Pero si buscamos un motor atmosférico, tendríamos que irnos hasta el 2.9 del Porsche Cayman (265 CV), con una aerodinámica infinitamente mejor (S.Cx de 0,58), cambio mecánico PDK con 53,0 km/h en 7ª, exactamente el mismo peso que el CX-5 y, eso sí, unos neumáticos traseros de sección 265. Y el motor, si bien de inyección indirecta, lleva distribución VarioCam y una compresión de 11,5:1. Pues bien, con todo eso, el Cayman tardó 4h 40m, que no es mucho más rápido, y consumió 8,90 l/100 km. Está claro que hay que rendirse a la evidencia: este motor de Mazda pone en cuestión las técnicas de miniaturización sobrealimentada, tal y como ellos dicen.

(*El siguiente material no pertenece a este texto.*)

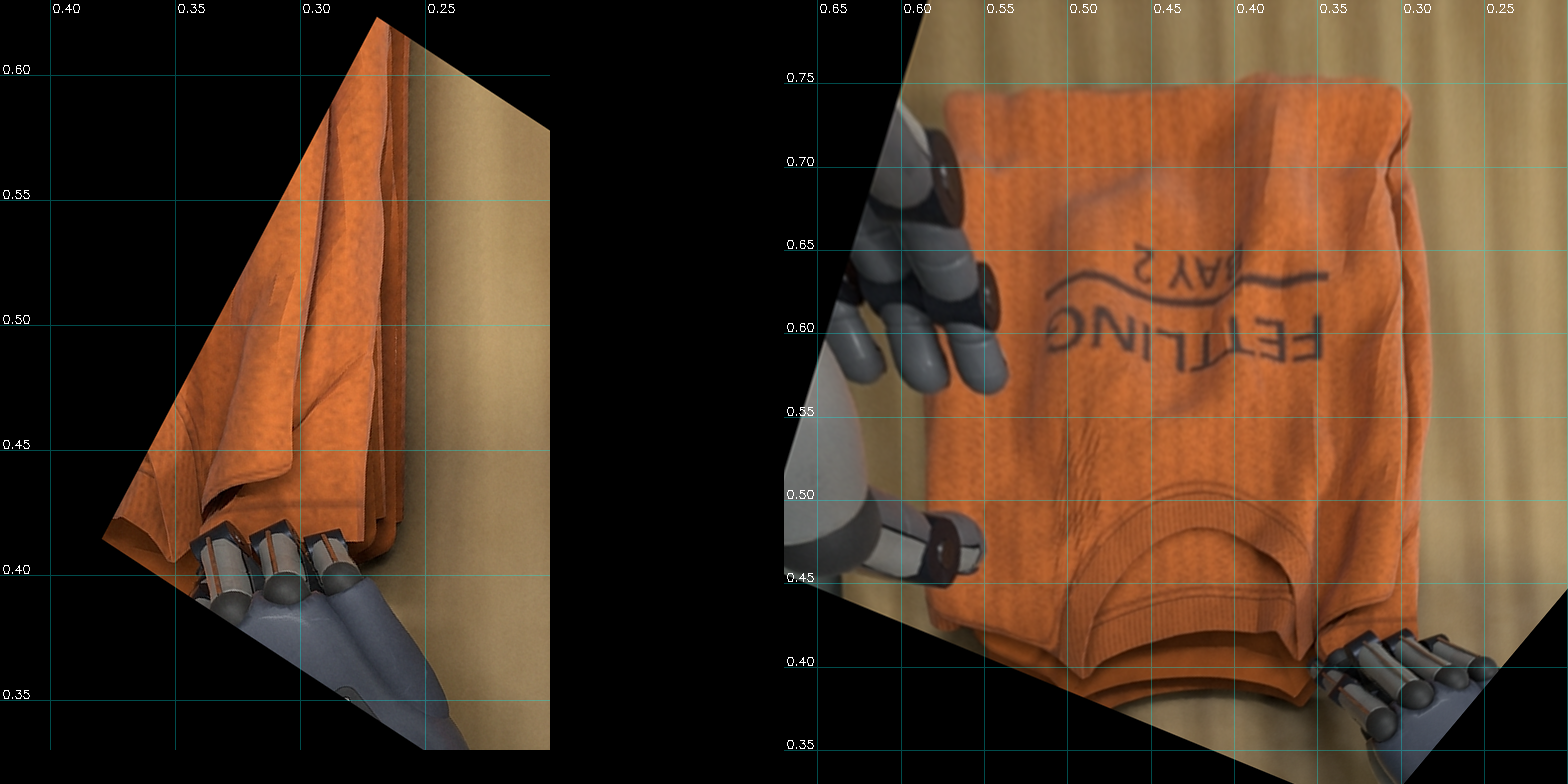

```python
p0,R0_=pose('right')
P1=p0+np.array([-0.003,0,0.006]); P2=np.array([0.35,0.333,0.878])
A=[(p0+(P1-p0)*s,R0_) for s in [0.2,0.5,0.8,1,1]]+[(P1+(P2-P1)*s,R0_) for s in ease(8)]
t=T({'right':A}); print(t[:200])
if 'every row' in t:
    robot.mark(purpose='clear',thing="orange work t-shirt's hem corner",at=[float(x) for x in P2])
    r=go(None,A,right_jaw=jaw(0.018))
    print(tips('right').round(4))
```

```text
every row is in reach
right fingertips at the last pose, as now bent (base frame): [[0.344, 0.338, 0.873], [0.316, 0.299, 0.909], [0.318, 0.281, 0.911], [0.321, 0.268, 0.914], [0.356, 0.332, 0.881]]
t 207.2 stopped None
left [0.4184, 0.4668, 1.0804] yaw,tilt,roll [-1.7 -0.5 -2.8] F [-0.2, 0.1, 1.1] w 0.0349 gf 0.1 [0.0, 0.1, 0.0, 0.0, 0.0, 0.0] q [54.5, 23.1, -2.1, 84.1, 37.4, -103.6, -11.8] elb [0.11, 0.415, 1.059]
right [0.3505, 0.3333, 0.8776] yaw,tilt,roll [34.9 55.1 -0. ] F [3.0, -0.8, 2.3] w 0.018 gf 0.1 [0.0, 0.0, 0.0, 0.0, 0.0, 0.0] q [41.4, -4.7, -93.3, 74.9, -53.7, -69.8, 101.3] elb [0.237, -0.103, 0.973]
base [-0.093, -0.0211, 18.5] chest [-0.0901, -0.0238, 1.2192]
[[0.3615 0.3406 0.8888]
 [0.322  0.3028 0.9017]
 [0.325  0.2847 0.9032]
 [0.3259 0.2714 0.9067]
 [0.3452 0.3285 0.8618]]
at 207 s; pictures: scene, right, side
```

Por lo demás, el CX-5 funciona impecablemente: es cómodo, balancea muy poco, se conduce totalmente como un turismo, y su rápida dirección eléctrica no tiene más que 2,7 vueltas de tope a tope, para un diámetro de giro de 11,2 metros. Los frenos, ventilados de 297 mm delante y 303 mm macizos detrás, son ampliamente suficientes. Pero no es un turismo, y por ello mismo tenemos auténtica curiosidad por comprobar lo que dará de sí cuando se monte en el ya no muy lejano Mazda-6 de la siguiente generación, en el que hubiese brillado todavía mucho más que en el CX-5, de haber aguantado su lanzamiento para hacerlo coincidir con el de la berlina. Pero el segmento de los SUV está de moda, y tampoco es mala idea crear un auténtico revuelo con este SUV, en el que el motor de gasolina que hemos probado ofrece consumos muy comparables a los de un turbodiésel: un Ford S-Max de la primera generación, con el 2.0D de 140 CV, nos consumió a razón de 7,84 l/100 km. Y si tenemos curiosidad por lo del Mazda-6, pronto podremos saciar la de comprobar lo que ofrezca el 2.2 turbodiésel con las tecnologías ocultas bajo el manto de la denominación SkyActiv, que prometen ser, al menos, tan sorprendentes como las de la versión de gasolina. Dentro de no mucho tiempo tendremos la respuesta.